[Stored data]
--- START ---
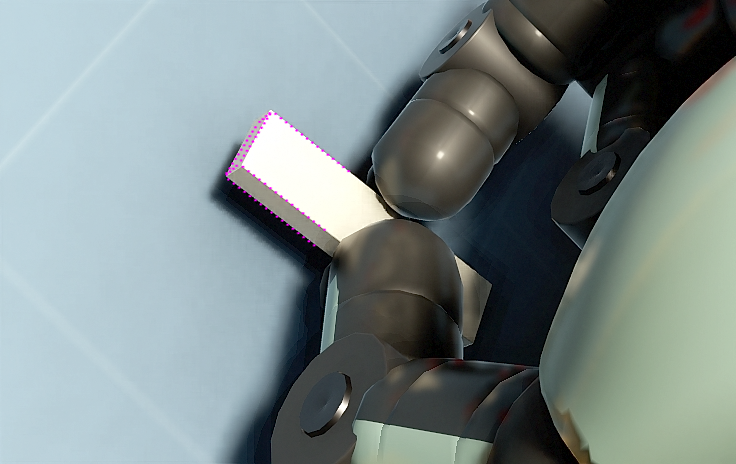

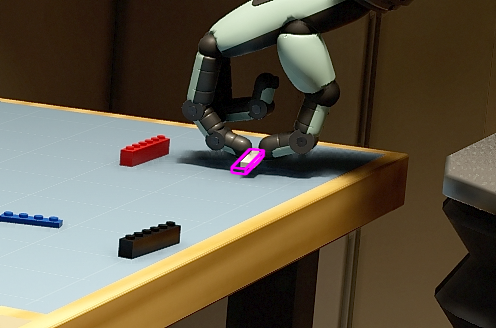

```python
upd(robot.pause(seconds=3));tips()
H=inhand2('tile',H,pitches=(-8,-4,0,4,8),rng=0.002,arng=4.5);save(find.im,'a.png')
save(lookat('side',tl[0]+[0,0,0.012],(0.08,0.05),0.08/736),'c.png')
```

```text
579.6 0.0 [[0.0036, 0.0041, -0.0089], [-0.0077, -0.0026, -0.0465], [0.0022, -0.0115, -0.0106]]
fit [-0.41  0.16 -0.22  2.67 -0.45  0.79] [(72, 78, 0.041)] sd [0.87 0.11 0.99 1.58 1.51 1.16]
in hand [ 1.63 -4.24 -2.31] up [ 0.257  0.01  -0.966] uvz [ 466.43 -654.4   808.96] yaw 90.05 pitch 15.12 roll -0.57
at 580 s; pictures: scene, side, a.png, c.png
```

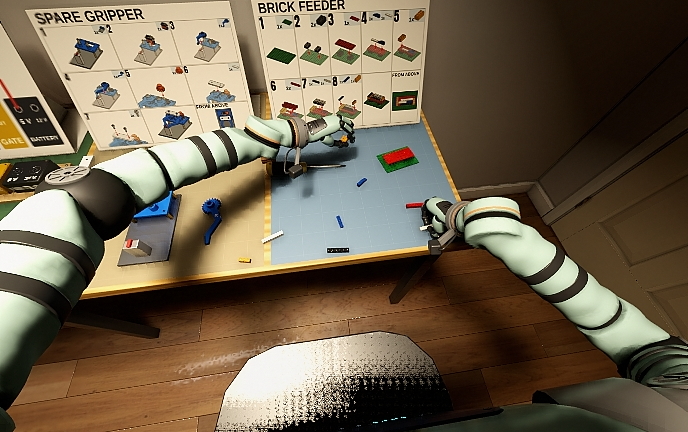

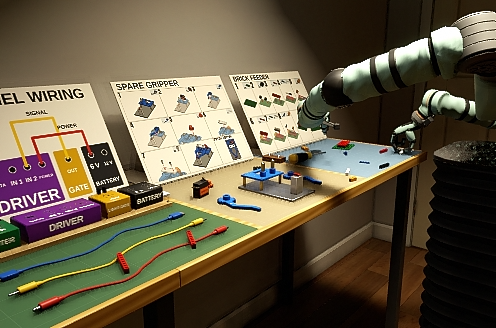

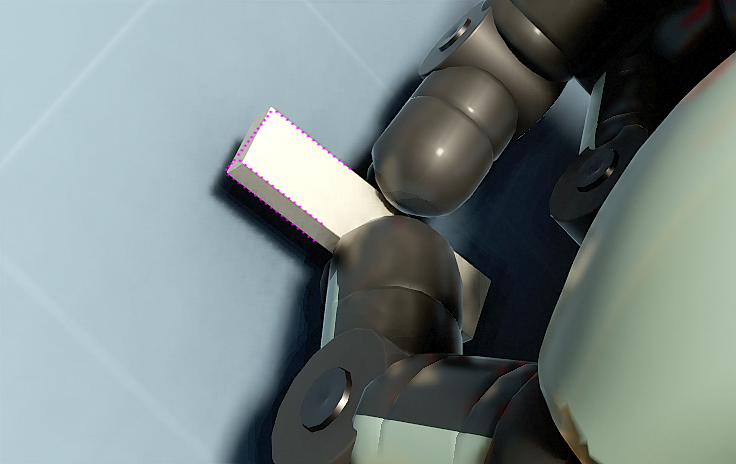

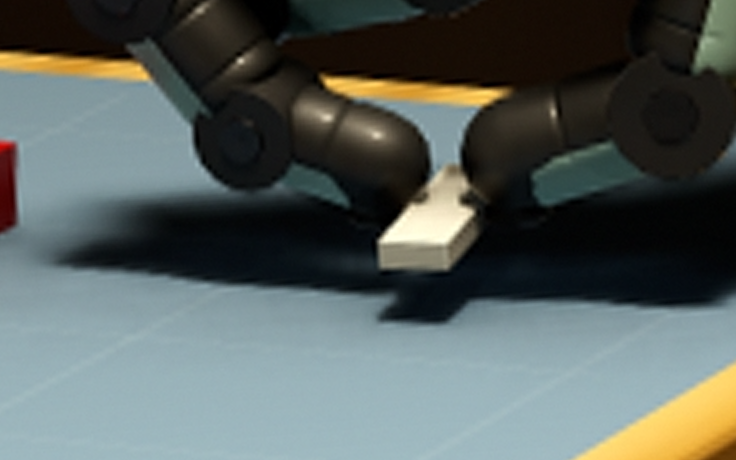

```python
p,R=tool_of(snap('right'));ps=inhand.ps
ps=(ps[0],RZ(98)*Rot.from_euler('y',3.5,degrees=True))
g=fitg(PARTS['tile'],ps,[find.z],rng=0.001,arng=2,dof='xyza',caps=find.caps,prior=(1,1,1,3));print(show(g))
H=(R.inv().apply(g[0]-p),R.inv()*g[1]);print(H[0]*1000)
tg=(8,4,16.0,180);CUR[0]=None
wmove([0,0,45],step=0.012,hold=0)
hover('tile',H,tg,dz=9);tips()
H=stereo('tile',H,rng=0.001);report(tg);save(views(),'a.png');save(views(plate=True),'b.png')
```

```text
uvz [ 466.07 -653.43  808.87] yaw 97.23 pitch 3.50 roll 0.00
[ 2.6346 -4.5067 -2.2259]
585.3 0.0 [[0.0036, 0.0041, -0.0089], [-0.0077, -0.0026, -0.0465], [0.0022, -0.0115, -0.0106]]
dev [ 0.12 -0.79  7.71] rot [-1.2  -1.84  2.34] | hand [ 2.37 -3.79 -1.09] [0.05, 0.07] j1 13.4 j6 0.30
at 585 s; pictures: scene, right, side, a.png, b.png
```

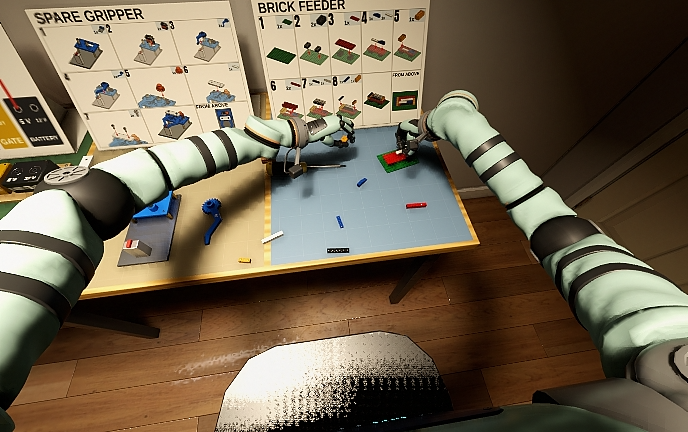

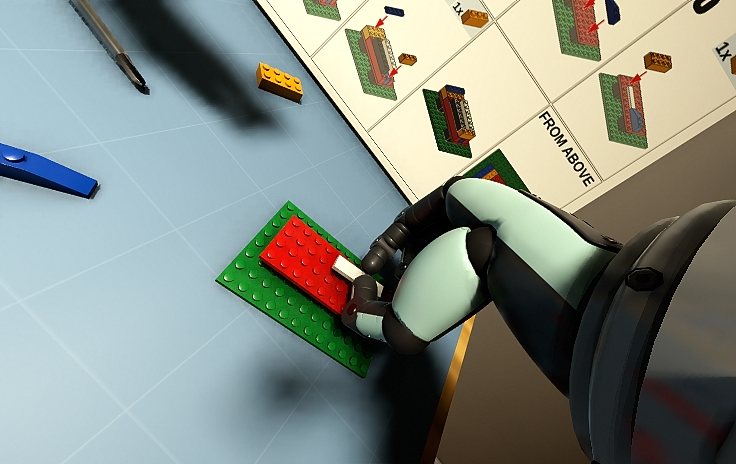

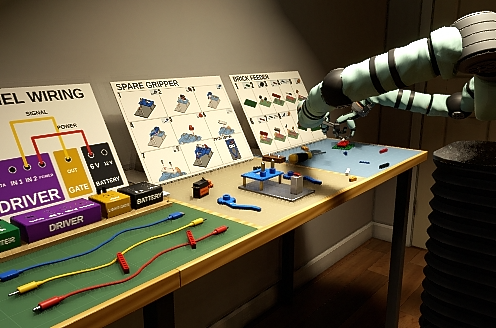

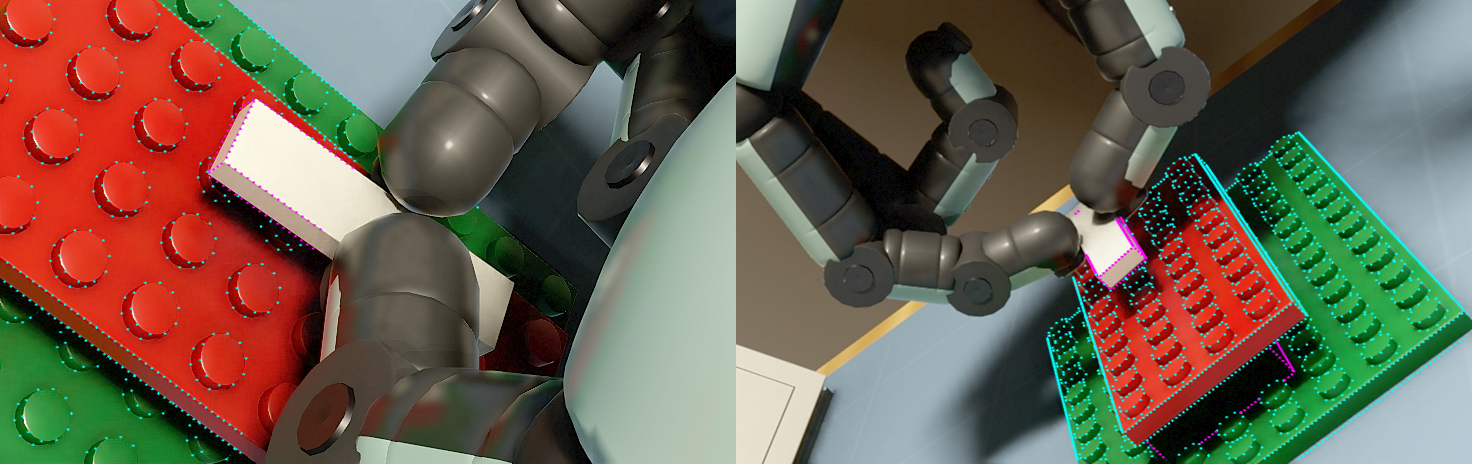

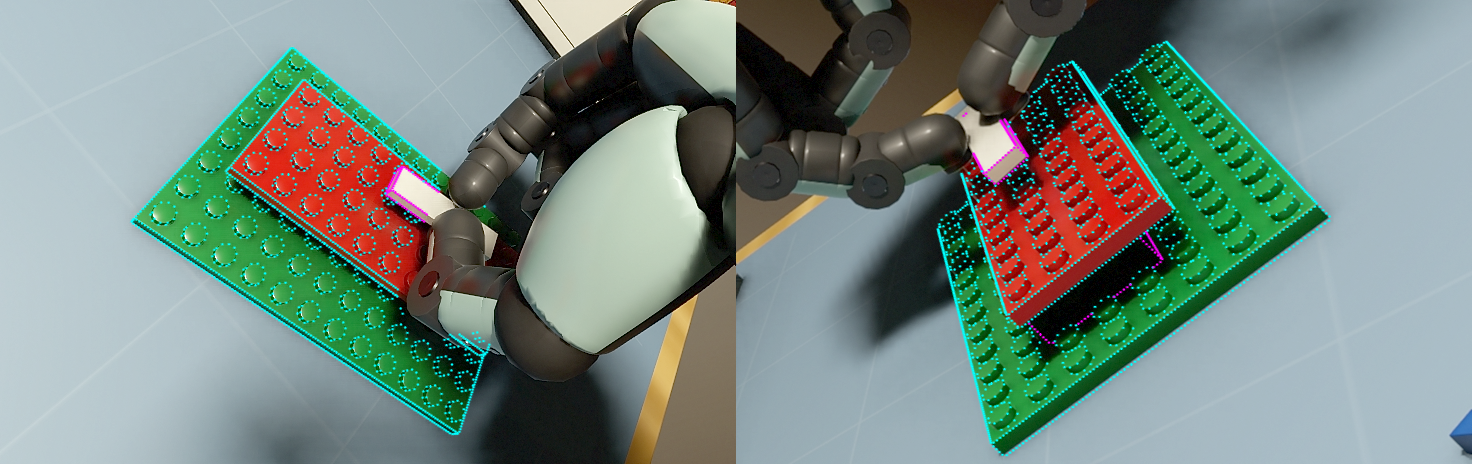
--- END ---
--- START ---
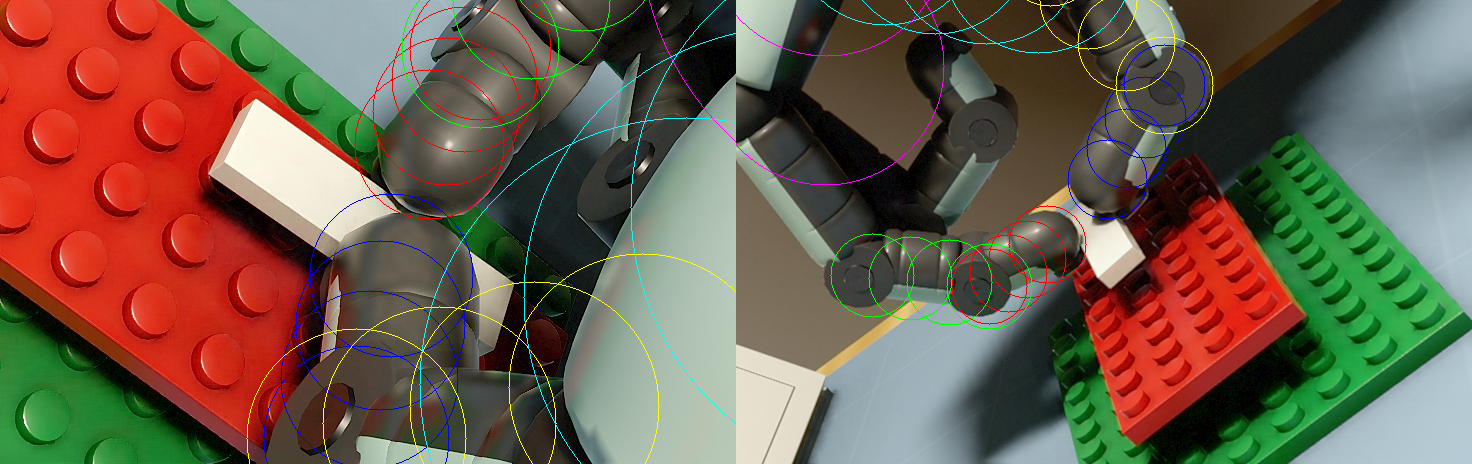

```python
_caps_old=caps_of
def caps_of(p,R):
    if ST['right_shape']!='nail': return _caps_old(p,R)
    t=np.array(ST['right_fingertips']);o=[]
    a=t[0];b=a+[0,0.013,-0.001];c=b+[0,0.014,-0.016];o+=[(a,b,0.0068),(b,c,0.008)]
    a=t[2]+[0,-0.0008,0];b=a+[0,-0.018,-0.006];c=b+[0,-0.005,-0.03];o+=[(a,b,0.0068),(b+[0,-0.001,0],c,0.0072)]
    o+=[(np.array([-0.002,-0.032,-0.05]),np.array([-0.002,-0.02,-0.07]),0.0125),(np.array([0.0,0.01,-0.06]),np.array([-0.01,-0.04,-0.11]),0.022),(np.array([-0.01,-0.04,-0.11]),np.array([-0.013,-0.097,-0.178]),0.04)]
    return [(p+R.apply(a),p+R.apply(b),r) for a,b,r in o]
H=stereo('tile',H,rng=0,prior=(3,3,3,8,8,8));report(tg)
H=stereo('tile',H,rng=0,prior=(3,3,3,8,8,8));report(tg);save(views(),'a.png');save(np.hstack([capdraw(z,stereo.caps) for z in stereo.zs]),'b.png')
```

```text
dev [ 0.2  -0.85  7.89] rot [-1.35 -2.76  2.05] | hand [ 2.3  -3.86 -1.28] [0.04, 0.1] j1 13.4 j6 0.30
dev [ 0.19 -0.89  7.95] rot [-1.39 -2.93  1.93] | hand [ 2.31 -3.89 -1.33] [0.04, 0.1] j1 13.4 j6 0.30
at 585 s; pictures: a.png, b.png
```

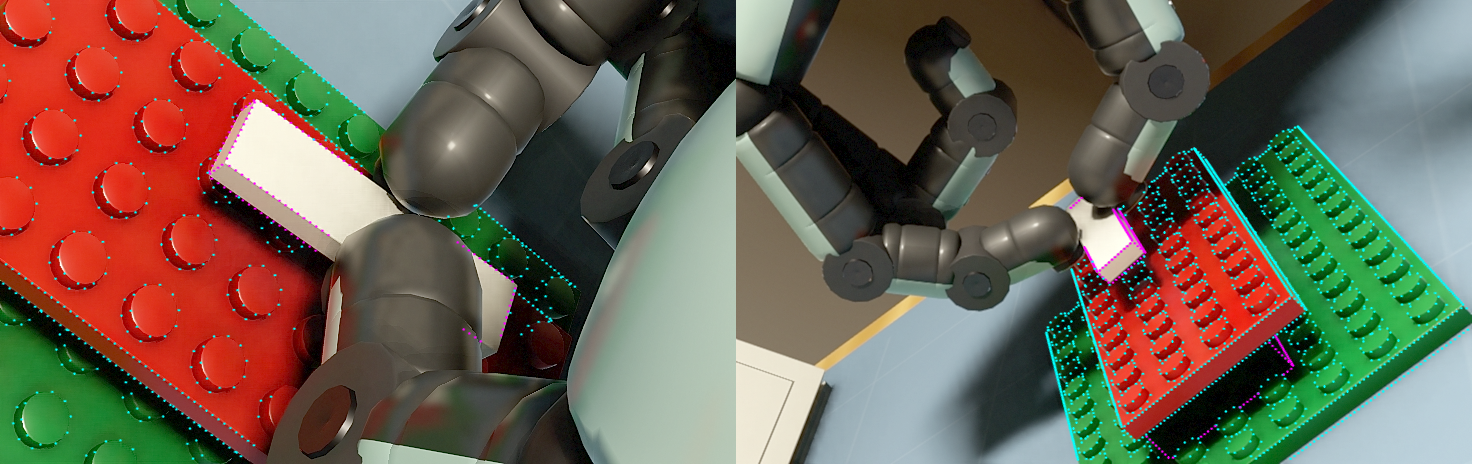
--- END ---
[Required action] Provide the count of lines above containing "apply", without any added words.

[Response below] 2